OS持つマイクロソフト「ワード」が首位奪う、国産「一太郎」一気に転落…公取委の排除勧告も「遅すぎた」
「OS(基本ソフト)を供給する力を使ってワープロソフトを売られたら手も足も出ない。勝てるわけがない」。一太郎を開発、販売していたジャストシステムの当時の営業担当者、加藤彰は悔しそうに振り返る。
マイクロソフトが「ワード」を初期搭載するよう日本のパソコンメーカーに働きかけたことで、一太郎は急速にシェア(占有率)を落としていった。

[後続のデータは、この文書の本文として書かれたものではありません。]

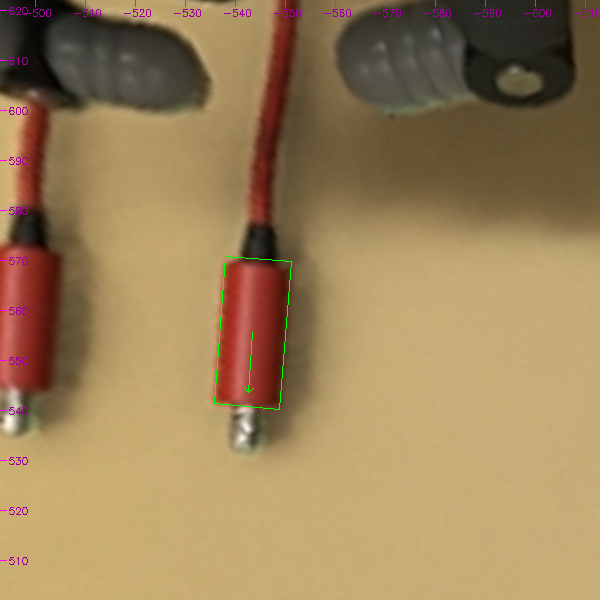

各メーカーのパソコンには、世界標準となったOS「ウィンドウズ」が搭載されている。ワードの搭載を拒んだら、ウィンドウズを供給してもらえなくなるのではないか――。基幹ソフトを握るマイクロソフトの意向にメーカーが逆らうのは難しい状況だった。
「OSがないとパソコンが動かないから、マイクロソフトはメーカーに対してどんな条件でものませることができる。OSを持っているというのはそういうことだ」。一太郎を開発したジャストシステム創業者の浮川初子は述懐する。

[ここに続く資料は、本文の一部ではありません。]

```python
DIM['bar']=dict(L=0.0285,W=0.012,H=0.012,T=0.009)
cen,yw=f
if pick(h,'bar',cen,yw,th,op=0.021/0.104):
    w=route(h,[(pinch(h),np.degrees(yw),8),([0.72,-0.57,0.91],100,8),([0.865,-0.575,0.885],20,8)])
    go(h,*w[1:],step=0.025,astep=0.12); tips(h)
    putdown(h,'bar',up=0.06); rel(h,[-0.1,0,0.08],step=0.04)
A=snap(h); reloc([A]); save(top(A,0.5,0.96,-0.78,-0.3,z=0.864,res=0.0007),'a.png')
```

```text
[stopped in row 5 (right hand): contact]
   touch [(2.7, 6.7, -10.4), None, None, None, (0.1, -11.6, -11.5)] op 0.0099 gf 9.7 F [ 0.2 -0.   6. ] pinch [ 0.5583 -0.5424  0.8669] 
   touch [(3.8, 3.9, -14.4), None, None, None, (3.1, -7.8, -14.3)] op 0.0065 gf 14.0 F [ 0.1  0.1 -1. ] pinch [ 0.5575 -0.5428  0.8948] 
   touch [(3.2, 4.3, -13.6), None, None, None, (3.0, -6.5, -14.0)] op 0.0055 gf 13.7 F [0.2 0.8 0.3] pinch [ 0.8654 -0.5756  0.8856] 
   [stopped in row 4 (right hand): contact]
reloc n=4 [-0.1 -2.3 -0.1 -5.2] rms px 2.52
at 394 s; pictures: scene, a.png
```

「マイクロソフトのやり方は不合理だ」と思ったが、打つ手がない。夫の浮川和宣は「会社存亡の危機になるかもしれない」と強い危機感を覚えたという。
その後、事態は和宣が危惧した通りの展開をたどる。「抱き合わせ」でワードは一気にシェアを伸ばし、1997年度には5割超を占めて一太郎から首位の座を奪った。主力の一太郎のシェア低下により、ジャストシステムの売り上げは激しく落ち込んだ。

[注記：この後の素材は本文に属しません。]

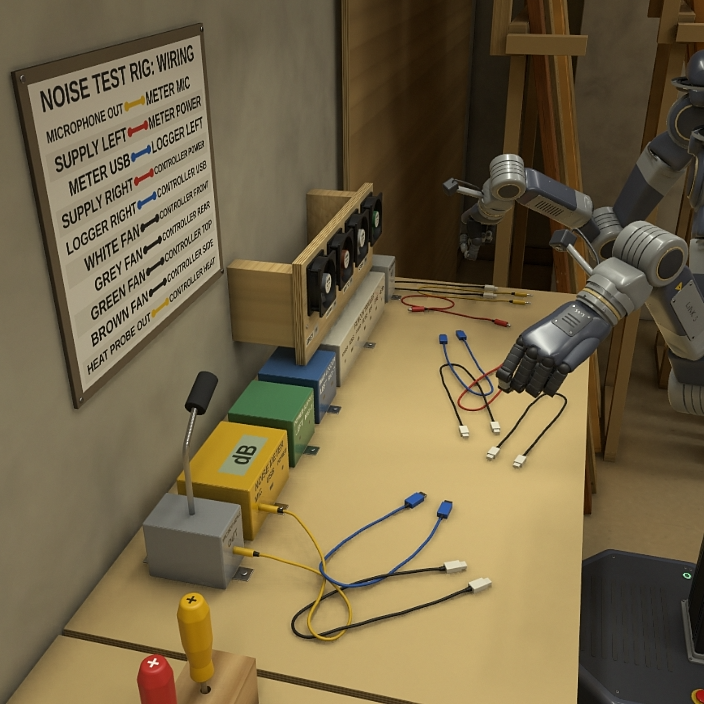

「数字の落ち方が尋常でなかった。予想を上回る落ち込みが毎年続いた」(初子)。ジャストシステムは98年3月期決算で赤字に転落。営業の最前線でマイクロソフトと戦っていた加藤は「OSもソフトも全て食い尽くしてしまう。マイクロソフトは『狩猟民族』そのものだ」と感じたという。
一方、公正取引委員会はマイクロソフトの行為に問題があるとみて動いていた。98年1月には独占禁止法違反容疑でマイクロソフト日本法人に立ち入り検査を実施。同年11月には、マイクロソフトがエクセルとワードを不当に抱き合わせて販売したとして、独禁法違反で排除勧告を出した。
ただ、一太郎が失ったシェアが戻るわけではない。「公取委の結論が出たのはもう勝負がついた後。遅すぎた」。和宣は当局の動きの鈍さに今も不満を抱く。
公取委の現役幹部は「いったんワードが普及してしまうと、そこから一太郎がひっくり返すのは難しい。もっと早く対応すべきだった」と話す。
OSを持つ者の強大な力と、持たざる者の悲哀。動きの鈍い独禁当局。日本を代表する国産ソフトの凋落(ちょうらく)は、「デジタル敗戦」を喫した日本に様々な教訓を与えている。